Tuesday, May 15, 2012

Day 362: Reserved

This won't earth-shattering news that you've never heard before. My advice is to sleep on it.

I have loved e-mail since as long as it's been around. The beauty of it is that there is a documented thread of a conversation. It's great for business; I once worked at a place where a key component of what we did was implementing an online tracking system for work orders. It was marvelous. We had a complete record of a project from ideation to completion. We were able to log specs and changes as a project evolved, offering documented feedback between customer and producer. It allowed us to easily keep track of deadlines, assure quality, and when all was said and done we also had a superb way of measuring  our results. Absolutely perfect.
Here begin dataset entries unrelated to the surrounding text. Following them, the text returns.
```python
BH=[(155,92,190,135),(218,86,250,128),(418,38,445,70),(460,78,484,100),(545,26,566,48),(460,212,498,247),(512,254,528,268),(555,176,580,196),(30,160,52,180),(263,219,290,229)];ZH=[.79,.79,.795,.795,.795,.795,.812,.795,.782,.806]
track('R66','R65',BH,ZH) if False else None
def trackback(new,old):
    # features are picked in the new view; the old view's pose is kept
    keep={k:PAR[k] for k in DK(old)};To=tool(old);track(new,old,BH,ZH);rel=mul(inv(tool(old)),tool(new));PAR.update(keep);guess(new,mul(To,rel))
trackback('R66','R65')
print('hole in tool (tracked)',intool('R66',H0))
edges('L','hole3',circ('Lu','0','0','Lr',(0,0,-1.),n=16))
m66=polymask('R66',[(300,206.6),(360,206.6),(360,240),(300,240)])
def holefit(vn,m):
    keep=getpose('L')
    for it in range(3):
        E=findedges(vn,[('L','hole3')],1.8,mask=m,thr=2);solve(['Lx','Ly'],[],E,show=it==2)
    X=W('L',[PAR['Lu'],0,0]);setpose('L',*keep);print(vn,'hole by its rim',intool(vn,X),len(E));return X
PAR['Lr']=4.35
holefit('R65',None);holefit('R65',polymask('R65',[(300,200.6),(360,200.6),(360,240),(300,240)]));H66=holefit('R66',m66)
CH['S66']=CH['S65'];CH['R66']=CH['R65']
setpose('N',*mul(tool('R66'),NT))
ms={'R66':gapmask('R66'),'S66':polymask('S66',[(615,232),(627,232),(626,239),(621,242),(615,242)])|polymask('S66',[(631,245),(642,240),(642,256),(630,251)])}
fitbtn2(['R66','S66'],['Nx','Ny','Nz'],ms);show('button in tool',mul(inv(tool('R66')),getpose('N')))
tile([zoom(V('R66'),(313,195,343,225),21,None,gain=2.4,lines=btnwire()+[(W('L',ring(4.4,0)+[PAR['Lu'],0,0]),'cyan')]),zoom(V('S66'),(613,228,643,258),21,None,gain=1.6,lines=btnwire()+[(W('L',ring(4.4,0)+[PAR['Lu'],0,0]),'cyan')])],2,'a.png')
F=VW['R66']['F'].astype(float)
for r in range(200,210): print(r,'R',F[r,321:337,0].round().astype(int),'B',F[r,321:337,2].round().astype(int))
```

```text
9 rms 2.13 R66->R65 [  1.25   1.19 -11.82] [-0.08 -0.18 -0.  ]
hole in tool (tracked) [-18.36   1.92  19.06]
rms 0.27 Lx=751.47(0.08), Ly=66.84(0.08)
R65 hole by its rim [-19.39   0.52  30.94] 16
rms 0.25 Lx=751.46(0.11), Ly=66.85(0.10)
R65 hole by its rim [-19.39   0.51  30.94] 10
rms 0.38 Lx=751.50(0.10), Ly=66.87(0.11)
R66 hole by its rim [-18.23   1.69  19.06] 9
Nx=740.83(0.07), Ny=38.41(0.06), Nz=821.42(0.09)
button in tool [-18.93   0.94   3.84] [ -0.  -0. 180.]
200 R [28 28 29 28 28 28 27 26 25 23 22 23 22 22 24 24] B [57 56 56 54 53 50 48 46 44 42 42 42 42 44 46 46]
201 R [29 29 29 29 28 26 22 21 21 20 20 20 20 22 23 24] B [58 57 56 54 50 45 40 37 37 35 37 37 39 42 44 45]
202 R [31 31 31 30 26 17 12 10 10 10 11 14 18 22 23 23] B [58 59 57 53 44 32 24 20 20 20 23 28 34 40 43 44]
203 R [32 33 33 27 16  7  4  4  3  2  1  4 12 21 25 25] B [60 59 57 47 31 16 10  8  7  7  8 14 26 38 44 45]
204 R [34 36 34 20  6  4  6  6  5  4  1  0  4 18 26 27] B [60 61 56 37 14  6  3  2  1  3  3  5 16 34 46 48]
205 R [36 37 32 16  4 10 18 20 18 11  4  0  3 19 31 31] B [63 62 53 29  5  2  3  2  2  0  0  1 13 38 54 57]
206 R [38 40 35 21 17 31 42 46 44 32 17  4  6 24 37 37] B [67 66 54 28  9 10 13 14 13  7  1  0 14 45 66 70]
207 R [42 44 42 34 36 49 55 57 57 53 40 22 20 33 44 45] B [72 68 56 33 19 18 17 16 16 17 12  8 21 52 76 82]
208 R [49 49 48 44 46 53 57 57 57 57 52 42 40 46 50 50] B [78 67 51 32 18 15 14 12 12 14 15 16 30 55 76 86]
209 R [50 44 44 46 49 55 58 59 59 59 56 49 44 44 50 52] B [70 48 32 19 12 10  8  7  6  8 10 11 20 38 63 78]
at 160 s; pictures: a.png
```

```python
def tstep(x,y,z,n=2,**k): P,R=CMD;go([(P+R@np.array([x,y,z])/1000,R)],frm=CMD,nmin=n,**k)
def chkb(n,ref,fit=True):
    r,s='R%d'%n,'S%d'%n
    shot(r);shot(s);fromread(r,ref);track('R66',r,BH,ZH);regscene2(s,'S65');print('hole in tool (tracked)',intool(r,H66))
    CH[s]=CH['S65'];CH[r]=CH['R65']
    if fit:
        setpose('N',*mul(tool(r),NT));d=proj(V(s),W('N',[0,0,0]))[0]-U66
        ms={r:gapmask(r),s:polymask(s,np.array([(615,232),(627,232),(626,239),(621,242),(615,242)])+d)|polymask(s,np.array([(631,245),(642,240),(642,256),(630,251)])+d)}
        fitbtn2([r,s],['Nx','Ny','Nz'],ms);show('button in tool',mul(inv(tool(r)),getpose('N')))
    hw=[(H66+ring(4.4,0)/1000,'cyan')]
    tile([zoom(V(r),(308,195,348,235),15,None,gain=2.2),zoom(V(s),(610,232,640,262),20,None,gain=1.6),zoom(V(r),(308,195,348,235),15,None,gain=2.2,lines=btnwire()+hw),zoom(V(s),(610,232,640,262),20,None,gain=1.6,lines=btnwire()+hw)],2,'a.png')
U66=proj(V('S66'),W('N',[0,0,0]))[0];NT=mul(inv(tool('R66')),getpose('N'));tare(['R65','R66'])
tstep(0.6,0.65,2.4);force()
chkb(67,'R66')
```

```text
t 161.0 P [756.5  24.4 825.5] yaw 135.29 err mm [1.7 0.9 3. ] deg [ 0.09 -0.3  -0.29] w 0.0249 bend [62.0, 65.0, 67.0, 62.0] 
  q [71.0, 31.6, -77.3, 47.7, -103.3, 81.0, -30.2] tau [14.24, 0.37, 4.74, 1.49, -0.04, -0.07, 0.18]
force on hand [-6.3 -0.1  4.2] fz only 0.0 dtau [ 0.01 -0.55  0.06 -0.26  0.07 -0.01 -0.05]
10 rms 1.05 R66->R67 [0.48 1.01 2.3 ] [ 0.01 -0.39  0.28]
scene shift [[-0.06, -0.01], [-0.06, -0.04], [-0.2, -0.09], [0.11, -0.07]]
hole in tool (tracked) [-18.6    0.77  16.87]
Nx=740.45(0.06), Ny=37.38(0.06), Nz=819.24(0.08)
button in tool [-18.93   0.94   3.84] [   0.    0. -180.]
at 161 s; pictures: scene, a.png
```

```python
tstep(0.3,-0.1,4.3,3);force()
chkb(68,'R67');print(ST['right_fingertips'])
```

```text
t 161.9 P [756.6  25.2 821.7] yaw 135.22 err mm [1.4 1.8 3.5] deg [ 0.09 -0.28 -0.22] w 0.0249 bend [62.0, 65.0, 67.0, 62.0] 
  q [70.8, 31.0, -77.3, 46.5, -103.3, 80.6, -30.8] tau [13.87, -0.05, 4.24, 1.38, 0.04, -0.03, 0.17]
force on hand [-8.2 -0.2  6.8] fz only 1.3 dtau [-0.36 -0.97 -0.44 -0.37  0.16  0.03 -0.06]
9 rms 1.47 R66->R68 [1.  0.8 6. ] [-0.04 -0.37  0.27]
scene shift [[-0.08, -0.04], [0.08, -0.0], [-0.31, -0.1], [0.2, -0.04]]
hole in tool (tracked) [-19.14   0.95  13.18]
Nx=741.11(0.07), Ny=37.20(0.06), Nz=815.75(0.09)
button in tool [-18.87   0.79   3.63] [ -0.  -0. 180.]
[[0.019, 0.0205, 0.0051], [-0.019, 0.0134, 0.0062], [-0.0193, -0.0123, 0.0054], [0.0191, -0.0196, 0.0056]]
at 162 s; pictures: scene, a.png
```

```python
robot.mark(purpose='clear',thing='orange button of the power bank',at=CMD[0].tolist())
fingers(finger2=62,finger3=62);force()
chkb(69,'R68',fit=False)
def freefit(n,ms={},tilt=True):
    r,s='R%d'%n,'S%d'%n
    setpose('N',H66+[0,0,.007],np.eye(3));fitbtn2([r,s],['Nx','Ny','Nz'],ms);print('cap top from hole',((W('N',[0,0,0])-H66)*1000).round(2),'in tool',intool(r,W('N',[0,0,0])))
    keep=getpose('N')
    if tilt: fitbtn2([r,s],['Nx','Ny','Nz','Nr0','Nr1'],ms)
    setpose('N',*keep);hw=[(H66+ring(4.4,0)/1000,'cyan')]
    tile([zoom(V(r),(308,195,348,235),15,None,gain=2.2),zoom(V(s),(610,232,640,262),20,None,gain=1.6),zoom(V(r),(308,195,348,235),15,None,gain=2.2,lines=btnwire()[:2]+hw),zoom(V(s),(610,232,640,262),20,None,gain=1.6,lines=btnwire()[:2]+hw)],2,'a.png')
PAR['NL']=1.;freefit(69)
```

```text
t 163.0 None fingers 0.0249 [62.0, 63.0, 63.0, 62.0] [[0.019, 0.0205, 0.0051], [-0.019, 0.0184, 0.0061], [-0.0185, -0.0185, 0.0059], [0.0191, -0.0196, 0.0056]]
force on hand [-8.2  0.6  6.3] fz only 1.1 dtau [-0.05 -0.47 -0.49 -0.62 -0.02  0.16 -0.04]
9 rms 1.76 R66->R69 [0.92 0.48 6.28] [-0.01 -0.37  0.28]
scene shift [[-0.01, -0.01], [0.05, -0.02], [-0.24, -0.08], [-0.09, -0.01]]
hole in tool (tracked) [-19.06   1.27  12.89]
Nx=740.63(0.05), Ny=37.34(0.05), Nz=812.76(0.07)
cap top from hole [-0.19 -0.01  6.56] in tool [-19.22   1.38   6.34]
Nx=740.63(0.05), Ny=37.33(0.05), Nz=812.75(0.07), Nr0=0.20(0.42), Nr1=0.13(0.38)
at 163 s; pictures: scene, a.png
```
That was a highly evolved "e-mail" ordering system. But most e-mail in a business use is less structured and less formal.

It can also be very deadly. Because of its theoretical permanence, what you write can and may be used against you. e-mail lacks nuance. Something written in a humorous vein can come out sarcastic or flip.

I learned this the hard way.

At one time I was a master of the hot e-mail. And not hot like you'd find on the seamy side of the Internet... hot as in, someone's gonna get burned. Sometimes that was me. Hello, Laymon.

In my ongoing evolution toward complete honesty, along the way I've lost some of the filtration system that can be useful. This is known as "sugar-coating." Sometimes I'd get a bee in my bonnet and knee-jerk a response.

Don't do this.

The problem isn't that you may be right, perfectly right. The problem is in the delivery. Especially if a lot of recipients are privy to the conversation, a hot e-mail can not just put someone on the defensive, it can downright embarrass them. This does not usually foster and develop a collaborative work environment.

This policy also applies to non-work e-mail.

What I learned in that long-ago situation was that if a hot e-mail wasn't time-sensitive, give it a night to see how you feel tomorrow before hitting the "send" button. Maybe you are being too harsh. Maybe you're even wrong. In any event, re-reading your post before sending can allow you to soften the message if need be.

I wrote four hot pages Saturday, and wasn't done when I got interrupted and pulled away from it. Today, Tuesday, it remains exactly where I left it. A lot of what I wrote represents my version of complete truth. But truth wielded like a hammer can be very destructive.

So I haven't sent it, and probably won't send it. It's going into the archive and may one day resurface as a window into a rough day and an unpleasant scene.

But today, I feel mature and wiser. Not a bad approach.